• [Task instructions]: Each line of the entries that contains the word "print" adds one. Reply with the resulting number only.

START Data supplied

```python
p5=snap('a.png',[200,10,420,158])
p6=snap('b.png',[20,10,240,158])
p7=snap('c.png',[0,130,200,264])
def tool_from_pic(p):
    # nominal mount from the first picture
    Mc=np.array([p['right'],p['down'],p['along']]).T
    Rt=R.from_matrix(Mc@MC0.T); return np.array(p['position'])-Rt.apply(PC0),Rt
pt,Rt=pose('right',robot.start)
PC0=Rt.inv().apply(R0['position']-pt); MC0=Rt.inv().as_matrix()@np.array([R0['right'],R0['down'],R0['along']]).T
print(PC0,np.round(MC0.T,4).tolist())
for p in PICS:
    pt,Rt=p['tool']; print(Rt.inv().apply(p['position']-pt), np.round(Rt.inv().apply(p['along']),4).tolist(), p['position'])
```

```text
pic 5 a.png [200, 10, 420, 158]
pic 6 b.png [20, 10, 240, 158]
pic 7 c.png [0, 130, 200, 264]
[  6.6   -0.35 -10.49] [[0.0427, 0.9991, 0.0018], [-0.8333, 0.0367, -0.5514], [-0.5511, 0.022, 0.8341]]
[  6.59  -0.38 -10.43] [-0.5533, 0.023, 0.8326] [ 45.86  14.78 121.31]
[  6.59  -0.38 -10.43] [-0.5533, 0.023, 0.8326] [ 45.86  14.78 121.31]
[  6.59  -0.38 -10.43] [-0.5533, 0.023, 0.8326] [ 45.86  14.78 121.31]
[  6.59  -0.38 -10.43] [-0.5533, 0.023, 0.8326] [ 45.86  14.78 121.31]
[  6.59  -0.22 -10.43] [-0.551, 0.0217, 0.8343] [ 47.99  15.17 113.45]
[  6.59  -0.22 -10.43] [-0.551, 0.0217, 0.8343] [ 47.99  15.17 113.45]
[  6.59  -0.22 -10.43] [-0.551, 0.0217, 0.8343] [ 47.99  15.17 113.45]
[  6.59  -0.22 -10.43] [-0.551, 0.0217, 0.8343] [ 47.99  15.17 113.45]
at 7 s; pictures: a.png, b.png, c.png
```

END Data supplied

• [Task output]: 2